It’s been quite a few bad months for Tesla. Elon Musk has been focused on his recent acquisition of Twitter, the carmaker has found itself in court over its autopilot feature, its stock plunged and then jumped, and now a Tesla Model S has spontaneously caught on fire on a highway in California. 

“Firefighters used 6,000 gallons of water to extinguish a Tesla Model S that spontaneously burst into flames on a busy highway outside of Sacramento on Saturday,” The Guardian reported

“The driver, who was not injured, was on Highway 50 in Rancho Cordova at around 3pm when smoke started to come out from the front of the car. 

Firefighters used 6,000 gallons of water to extinguish a Tesla Model S that spontaneously burst into flames on a busy highway outside of Sacramento on Saturday. 

Officials responded to the scene with two fire engines and a water tender. The Metro Fire of Sacramento crew said that nothing was previously wrong with car.”

The EV company’s stock also recently got pinged by JP Morgan analyst Ryan Brinkman as having risen much too quickly. He pointed to the several uncertainties about Tesla’s future to warrant such a jump. 

“Tesla’s softer trend and below-consensus adjusted automotive gross margin comes before the impact of large price reductions that will primarily be felt beginning in the first quarter,” Brinkman said in a new client note. “As such, we view margin trajectory negatively and expect that consensus margin expectations are likely to decline,” according to Yahoo Finance.

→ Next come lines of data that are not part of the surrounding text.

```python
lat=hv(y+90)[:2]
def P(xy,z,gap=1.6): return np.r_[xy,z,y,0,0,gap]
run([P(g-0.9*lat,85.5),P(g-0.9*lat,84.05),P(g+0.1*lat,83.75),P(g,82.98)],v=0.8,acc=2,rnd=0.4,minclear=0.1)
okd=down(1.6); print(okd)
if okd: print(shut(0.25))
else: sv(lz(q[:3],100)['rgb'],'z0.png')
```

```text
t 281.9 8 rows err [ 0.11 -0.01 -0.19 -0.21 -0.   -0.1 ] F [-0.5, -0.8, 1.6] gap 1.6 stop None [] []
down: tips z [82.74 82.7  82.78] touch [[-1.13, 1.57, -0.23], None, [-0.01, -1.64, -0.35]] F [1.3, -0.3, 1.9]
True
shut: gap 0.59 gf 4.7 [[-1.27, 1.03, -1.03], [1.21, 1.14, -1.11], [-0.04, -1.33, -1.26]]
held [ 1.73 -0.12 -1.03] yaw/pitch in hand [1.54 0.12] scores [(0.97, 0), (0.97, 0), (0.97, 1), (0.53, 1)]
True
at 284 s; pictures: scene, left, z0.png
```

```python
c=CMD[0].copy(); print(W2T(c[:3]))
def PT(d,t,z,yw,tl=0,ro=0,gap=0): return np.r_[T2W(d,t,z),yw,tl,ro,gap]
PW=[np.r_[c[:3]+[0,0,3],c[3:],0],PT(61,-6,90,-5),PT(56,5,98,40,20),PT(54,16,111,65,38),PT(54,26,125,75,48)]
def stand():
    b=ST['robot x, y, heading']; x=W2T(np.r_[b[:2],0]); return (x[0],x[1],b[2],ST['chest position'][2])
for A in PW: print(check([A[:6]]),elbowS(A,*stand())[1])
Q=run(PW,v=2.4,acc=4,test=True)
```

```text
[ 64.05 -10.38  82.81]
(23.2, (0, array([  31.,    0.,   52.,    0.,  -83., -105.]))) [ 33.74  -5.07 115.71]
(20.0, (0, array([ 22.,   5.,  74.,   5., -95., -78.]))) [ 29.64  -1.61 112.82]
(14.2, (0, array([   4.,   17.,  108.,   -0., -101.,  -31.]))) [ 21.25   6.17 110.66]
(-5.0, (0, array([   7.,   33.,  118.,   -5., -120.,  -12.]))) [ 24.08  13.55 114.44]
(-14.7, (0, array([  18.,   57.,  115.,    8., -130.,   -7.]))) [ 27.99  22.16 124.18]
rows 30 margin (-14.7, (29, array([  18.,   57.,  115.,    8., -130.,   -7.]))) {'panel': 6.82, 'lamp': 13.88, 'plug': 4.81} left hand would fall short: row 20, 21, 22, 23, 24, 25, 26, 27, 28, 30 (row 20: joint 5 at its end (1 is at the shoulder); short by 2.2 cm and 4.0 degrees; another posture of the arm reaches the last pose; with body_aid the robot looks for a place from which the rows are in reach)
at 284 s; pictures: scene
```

Although both technology and execution risk seem substantially less than was once feared, expansion into higher volume segments with lower price points seems fraught with greater risk relative to demand, execution, and competition,” Brinkman added. “Meanwhile, valuation appears to be pricing in upside related to expansion into mass-market segments well beyond our volume forecasts for the Model 3.”

The bearish note on Tesla comes after the company reported a mixed — at best — fourth-quarter and full-year outlook last week.

Tesla’s fourth-quarter gross profit margin came in at 23.8%, short of estimates of 25.4%. The automotive gross profit margin clocked in at 25.9%, compared to analyst estimates of 28.4%.

This past summer, Tesla cut a large portion of its workforce as Musk said he was preparing for an “economic hurricane.”

The EV carmaker also faced intense scrutiny from vehicle owners after it dramatically cut prices “across its U.S. lineup this month”, which led to “a backlash from customers, many of whom paid thousands of dollars more for their vehicles just weeks earlier, noted The Wall Street Journal.

Tesla Chief Executive Elon Musk said demand has surged following the price reductions, which executives said were aimed at making Teslas more affordable and qualifying some models for a federal electric-vehicle tax credit.  

The operator of one Tesla-focused YouTube channel organized a petition asking that customers who purchased cars before the lower prices took effect get free or discounted software downloads. It has received more than 6,000 signatures. 

Such a groundswell of customer angst about a price cut is uncommon in the auto industry, where car companies frequently discount models to stimulate sales—albeit in a more selective way. Tyson Jominy, vice president of data and analytics at research firm J.D. Power, said he has never seen an automaker make such an immediate, deep cut across multiple models.”

To make matters worse for Musk, the EV wars are heating up. Ford jumped into the price battle. The Michigan car company, reported The New York Timessaid it “was cutting prices on its top-selling battery-powered model, the Mustang Mach-E, and increasing production of the sport utility vehicle. It was the latest sign of intensifying competition in the electric car market.

Two weeks ago, Tesla slashed prices of its electric cars by as much as 20 percent in response to softening demand around the world.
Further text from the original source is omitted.